New High for International Deals
Respondents also delivered a bullish outlook for international M&A involving targets headquartered in North America. More than half (56%) expect North American companies to get bought by acquirers outside that region at a higher rate in 2021, while only 8% foresee a dip in such deals. Looking back at 2020, it was acquisitions of UK-based companies that pushed cross-border M&A to a record $200 billion according to 451 Research’s M&A KnowledgeBase. Just two purchases of UK targets by U.S. companies accounted for $72 billion of the international total in 2020. Despite the success of big, UK-based firms attracting foreign acquirers in 2020, respondents declared that continental Europe is more likely to attract an increase in international buyers in 2021. Respondents were almost four times as likely to expect an increase (44%) in cross-border acquisitions of European Union targets than to expect a decrease (12%). The UK fared a bit worse with 38% expecting an increase, while 19% foresee a drop.
For further findings and takeaways, including the outlook for valuations, read our survey.

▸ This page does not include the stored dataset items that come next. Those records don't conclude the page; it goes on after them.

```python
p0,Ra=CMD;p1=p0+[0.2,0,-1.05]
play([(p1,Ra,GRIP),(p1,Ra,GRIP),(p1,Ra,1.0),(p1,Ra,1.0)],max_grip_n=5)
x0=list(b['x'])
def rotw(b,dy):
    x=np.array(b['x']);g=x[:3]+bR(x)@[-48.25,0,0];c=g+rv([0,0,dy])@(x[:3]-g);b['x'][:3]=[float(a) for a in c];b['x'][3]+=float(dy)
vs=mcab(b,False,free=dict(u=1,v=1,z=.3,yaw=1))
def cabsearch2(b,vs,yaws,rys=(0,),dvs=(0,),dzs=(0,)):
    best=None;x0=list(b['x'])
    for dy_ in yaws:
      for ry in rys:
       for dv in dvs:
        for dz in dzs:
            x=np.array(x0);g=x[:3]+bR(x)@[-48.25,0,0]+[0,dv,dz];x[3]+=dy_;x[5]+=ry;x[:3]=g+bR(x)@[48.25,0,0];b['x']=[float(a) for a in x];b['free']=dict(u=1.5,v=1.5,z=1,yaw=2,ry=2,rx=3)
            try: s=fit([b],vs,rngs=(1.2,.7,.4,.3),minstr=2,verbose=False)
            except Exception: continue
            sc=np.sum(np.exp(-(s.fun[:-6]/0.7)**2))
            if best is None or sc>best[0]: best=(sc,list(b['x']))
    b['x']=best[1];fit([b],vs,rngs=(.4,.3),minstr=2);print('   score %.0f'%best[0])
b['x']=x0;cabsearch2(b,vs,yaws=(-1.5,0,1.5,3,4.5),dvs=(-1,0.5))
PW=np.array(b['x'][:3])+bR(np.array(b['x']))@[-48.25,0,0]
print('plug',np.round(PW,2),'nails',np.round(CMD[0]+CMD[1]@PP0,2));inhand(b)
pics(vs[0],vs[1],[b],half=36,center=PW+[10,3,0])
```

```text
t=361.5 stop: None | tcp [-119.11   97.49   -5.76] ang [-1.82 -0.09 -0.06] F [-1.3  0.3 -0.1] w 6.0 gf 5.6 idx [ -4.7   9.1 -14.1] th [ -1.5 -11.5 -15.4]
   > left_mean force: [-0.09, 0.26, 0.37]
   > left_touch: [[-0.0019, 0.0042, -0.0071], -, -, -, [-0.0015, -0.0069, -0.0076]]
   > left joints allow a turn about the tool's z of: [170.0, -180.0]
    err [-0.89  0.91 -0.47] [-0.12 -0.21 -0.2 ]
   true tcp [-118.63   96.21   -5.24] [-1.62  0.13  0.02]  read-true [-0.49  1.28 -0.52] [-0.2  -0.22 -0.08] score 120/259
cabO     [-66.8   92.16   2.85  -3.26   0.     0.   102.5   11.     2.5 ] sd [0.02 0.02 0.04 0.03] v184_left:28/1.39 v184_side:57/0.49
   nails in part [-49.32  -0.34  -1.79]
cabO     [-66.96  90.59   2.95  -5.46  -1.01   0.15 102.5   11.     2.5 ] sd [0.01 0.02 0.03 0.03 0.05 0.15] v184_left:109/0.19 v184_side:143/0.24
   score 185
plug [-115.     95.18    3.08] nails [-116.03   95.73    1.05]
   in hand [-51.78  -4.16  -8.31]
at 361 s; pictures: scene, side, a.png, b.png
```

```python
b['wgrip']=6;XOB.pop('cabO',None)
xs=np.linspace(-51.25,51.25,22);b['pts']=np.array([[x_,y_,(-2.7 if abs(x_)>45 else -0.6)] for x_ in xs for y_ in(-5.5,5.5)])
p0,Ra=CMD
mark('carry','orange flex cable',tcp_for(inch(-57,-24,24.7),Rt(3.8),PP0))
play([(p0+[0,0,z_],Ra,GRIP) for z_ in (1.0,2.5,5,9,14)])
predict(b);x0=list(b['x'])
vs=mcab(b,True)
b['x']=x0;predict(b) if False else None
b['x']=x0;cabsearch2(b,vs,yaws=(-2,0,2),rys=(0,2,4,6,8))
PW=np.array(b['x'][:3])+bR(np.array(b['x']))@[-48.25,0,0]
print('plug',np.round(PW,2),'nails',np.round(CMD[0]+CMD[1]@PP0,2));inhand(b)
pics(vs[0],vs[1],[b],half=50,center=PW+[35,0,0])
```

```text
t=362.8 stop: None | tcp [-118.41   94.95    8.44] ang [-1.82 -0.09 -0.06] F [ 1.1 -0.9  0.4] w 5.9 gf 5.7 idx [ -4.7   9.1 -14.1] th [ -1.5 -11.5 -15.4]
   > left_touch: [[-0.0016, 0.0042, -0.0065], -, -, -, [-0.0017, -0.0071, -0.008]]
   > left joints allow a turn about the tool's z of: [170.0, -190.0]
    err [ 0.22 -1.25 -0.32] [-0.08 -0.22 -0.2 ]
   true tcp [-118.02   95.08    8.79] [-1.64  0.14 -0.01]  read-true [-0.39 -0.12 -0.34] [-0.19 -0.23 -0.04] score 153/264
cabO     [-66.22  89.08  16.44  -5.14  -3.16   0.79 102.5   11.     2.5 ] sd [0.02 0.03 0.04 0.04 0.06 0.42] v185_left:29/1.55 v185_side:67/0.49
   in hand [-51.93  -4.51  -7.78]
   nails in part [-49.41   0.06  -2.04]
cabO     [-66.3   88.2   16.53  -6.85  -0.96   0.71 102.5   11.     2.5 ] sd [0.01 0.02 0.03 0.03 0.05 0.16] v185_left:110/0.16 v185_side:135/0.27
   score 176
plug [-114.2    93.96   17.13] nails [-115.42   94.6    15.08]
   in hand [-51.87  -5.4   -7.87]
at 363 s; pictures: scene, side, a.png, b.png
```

ABOUT THE TECH M&A LEADERS’ SURVEY
Now in its 16th edition, the Tech M&A Leaders’ Survey from 451 Research and Morrison & Foerster drew 89 responses, primarily from investment bankers (39%) and C-level or M&A executives (39%), with the remaining responses coming from lawyers, VCs, PE professionals, and others in the M&A community. Roughly 79% of the responses came from dealmakers and advisers based in the U.S., with Silicon Valley representing the largest single location, accounting for 34% of the total.